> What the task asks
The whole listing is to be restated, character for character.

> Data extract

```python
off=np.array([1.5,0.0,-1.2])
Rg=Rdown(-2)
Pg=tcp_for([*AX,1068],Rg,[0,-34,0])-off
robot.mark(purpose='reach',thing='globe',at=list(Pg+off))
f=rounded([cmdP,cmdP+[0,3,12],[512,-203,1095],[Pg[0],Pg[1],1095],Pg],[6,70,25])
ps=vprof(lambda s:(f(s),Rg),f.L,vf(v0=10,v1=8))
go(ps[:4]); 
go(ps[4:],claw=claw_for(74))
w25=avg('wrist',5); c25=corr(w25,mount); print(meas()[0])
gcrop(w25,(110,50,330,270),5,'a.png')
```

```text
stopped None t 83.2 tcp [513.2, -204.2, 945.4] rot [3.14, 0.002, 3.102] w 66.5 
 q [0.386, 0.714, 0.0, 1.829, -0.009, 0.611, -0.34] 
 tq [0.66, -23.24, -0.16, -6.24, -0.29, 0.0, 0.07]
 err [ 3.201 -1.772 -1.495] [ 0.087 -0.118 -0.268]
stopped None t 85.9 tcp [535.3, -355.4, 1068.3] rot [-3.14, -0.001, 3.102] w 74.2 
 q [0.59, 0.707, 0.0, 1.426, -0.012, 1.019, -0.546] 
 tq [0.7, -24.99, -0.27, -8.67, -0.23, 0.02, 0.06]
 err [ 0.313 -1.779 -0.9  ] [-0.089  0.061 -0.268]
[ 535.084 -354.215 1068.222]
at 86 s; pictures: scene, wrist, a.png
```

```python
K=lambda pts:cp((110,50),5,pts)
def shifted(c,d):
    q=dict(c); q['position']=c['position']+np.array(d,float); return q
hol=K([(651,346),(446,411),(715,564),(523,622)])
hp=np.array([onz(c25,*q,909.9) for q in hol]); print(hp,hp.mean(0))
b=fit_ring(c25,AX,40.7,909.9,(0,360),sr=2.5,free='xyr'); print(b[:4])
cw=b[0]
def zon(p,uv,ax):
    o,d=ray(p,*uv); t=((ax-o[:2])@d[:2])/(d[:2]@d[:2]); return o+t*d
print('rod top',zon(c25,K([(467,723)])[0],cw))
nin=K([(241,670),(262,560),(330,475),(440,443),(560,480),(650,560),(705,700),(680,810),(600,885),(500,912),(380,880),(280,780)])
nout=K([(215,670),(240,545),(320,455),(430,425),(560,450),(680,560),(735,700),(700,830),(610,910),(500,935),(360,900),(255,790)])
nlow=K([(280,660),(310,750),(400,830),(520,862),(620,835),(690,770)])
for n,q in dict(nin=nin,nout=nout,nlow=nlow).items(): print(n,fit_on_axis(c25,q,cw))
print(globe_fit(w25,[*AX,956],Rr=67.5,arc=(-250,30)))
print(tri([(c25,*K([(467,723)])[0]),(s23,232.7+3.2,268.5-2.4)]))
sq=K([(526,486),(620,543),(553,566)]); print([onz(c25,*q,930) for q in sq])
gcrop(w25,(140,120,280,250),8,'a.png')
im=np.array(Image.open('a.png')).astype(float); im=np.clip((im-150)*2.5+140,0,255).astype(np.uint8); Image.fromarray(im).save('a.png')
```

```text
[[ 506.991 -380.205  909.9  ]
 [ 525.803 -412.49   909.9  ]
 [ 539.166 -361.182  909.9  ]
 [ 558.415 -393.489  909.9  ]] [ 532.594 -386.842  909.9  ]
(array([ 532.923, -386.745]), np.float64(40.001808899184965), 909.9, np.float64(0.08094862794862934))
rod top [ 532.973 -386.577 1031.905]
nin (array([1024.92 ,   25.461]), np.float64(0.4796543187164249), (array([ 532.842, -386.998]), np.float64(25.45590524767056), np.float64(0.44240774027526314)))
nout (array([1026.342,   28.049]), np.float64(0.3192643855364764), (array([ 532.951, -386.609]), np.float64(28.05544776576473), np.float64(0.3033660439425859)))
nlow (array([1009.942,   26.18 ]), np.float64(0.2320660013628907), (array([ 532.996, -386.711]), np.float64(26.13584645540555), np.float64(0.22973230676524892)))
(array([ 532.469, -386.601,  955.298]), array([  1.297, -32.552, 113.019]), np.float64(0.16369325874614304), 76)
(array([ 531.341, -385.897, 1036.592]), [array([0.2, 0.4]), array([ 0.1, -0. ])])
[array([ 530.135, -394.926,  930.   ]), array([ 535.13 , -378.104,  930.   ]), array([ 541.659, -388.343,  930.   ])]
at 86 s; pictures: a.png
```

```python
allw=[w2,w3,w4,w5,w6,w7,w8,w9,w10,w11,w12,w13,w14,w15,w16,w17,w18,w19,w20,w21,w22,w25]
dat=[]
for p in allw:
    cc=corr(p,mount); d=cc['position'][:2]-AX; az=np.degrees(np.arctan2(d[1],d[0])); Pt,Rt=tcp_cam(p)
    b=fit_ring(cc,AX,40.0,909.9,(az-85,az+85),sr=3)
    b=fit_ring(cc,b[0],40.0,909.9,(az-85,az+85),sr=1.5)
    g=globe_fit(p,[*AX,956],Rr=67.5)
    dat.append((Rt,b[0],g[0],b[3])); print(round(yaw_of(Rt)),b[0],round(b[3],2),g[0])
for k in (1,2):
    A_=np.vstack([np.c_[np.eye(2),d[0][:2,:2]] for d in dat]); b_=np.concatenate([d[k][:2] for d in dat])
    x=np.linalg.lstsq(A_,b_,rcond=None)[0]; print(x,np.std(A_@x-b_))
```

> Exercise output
```python
off=np.array([1.5,0.0,-1.2])
Rg=Rdown(-2)
Pg=tcp_for([*AX,1068],Rg,[0,-34,0])-off
robot.mark(purpose='reach',thing='globe',at=list(Pg+off))
f=rounded([cmdP,cmdP+[0,3,12],[512,-203,1095],[Pg[0],Pg[1],1095],Pg],[6,70,25])
ps=vprof(lambda s:(f(s),Rg),f.L,vf(v0=10,v1=8))
go(ps[:4]); 
go(ps[4:],claw=claw_for(74))
w25=avg('wrist',5); c25=corr(w25,mount); print(meas()[0])
gcrop(w25,(110,50,330,270),5,'a.png')
```

```text
stopped None t 83.2 tcp [513.2, -204.2, 945.4] rot [3.14, 0.002, 3.102] w 66.5 
 q [0.386, 0.714, 0.0, 1.829, -0.009, 0.611, -0.34] 
 tq [0.66, -23.24, -0.16, -6.24, -0.29, 0.0, 0.07]
 err [ 3.201 -1.772 -1.495] [ 0.087 -0.118 -0.268]
stopped None t 85.9 tcp [535.3, -355.4, 1068.3] rot [-3.14, -0.001, 3.102] w 74.2 
 q [0.59, 0.707, 0.0, 1.426, -0.012, 1.019, -0.546] 
 tq [0.7, -24.99, -0.27, -8.67, -0.23, 0.02, 0.06]
 err [ 0.313 -1.779 -0.9  ] [-0.089  0.061 -0.268]
[ 535.084 -354.215 1068.222]
at 86 s; pictures: scene, wrist, a.png
```

```python
K=lambda pts:cp((110,50),5,pts)
def shifted(c,d):
    q=dict(c); q['position']=c['position']+np.array(d,float); return q
hol=K([(651,346),(446,411),(715,564),(523,622)])
hp=np.array([onz(c25,*q,909.9) for q in hol]); print(hp,hp.mean(0))
b=fit_ring(c25,AX,40.7,909.9,(0,360),sr=2.5,free='xyr'); print(b[:4])
cw=b[0]
def zon(p,uv,ax):
    o,d=ray(p,*uv); t=((ax-o[:2])@d[:2])/(d[:2]@d[:2]); return o+t*d
print('rod top',zon(c25,K([(467,723)])[0],cw))
nin=K([(241,670),(262,560),(330,475),(440,443),(560,480),(650,560),(705,700),(680,810),(600,885),(500,912),(380,880),(280,780)])
nout=K([(215,670),(240,545),(320,455),(430,425),(560,450),(680,560),(735,700),(700,830),(610,910),(500,935),(360,900),(255,790)])
nlow=K([(280,660),(310,750),(400,830),(520,862),(620,835),(690,770)])
for n,q in dict(nin=nin,nout=nout,nlow=nlow).items(): print(n,fit_on_axis(c25,q,cw))
print(globe_fit(w25,[*AX,956],Rr=67.5,arc=(-250,30)))
print(tri([(c25,*K([(467,723)])[0]),(s23,232.7+3.2,268.5-2.4)]))
sq=K([(526,486),(620,543),(553,566)]); print([onz(c25,*q,930) for q in sq])
gcrop(w25,(140,120,280,250),8,'a.png')
im=np.array(Image.open('a.png')).astype(float); im=np.clip((im-150)*2.5+140,0,255).astype(np.uint8); Image.fromarray(im).save('a.png')
```

```text
[[ 506.991 -380.205  909.9  ]
 [ 525.803 -412.49   909.9  ]
 [ 539.166 -361.182  909.9  ]
 [ 558.415 -393.489  909.9  ]] [ 532.594 -386.842  909.9  ]
(array([ 532.923, -386.745]), np.float64(40.001808899184965), 909.9, np.float64(0.08094862794862934))
rod top [ 532.973 -386.577 1031.905]
nin (array([1024.92 ,   25.461]), np.float64(0.4796543187164249), (array([ 532.842, -386.998]), np.float64(25.45590524767056), np.float64(0.44240774027526314)))
nout (array([1026.342,   28.049]), np.float64(0.3192643855364764), (array([ 532.951, -386.609]), np.float64(28.05544776576473), np.float64(0.3033660439425859)))
nlow (array([1009.942,   26.18 ]), np.float64(0.2320660013628907), (array([ 532.996, -386.711]), np.float64(26.13584645540555), np.float64(0.22973230676524892)))
(array([ 532.469, -386.601,  955.298]), array([  1.297, -32.552, 113.019]), np.float64(0.16369325874614304), 76)
(array([ 531.341, -385.897, 1036.592]), [array([0.2, 0.4]), array([ 0.1, -0. ])])
[array([ 530.135, -394.926,  930.   ]), array([ 535.13 , -378.104,  930.   ]), array([ 541.659, -388.343,  930.   ])]
at 86 s; pictures: a.png
```

```python
allw=[w2,w3,w4,w5,w6,w7,w8,w9,w10,w11,w12,w13,w14,w15,w16,w17,w18,w19,w20,w21,w22,w25]
dat=[]
for p in allw:
    cc=corr(p,mount); d=cc['position'][:2]-AX; az=np.degrees(np.arctan2(d[1],d[0])); Pt,Rt=tcp_cam(p)
    b=fit_ring(cc,AX,40.0,909.9,(az-85,az+85),sr=3)
    b=fit_ring(cc,b[0],40.0,909.9,(az-85,az+85),sr=1.5)
    g=globe_fit(p,[*AX,956],Rr=67.5)
    dat.append((Rt,b[0],g[0],b[3])); print(round(yaw_of(Rt)),b[0],round(b[3],2),g[0])
for k in (1,2):
    A_=np.vstack([np.c_[np.eye(2),d[0][:2,:2]] for d in dat]); b_=np.concatenate([d[k][:2] for d in dat])
    x=np.linalg.lstsq(A_,b_,rcond=None)[0]; print(x,np.std(A_@x-b_))
```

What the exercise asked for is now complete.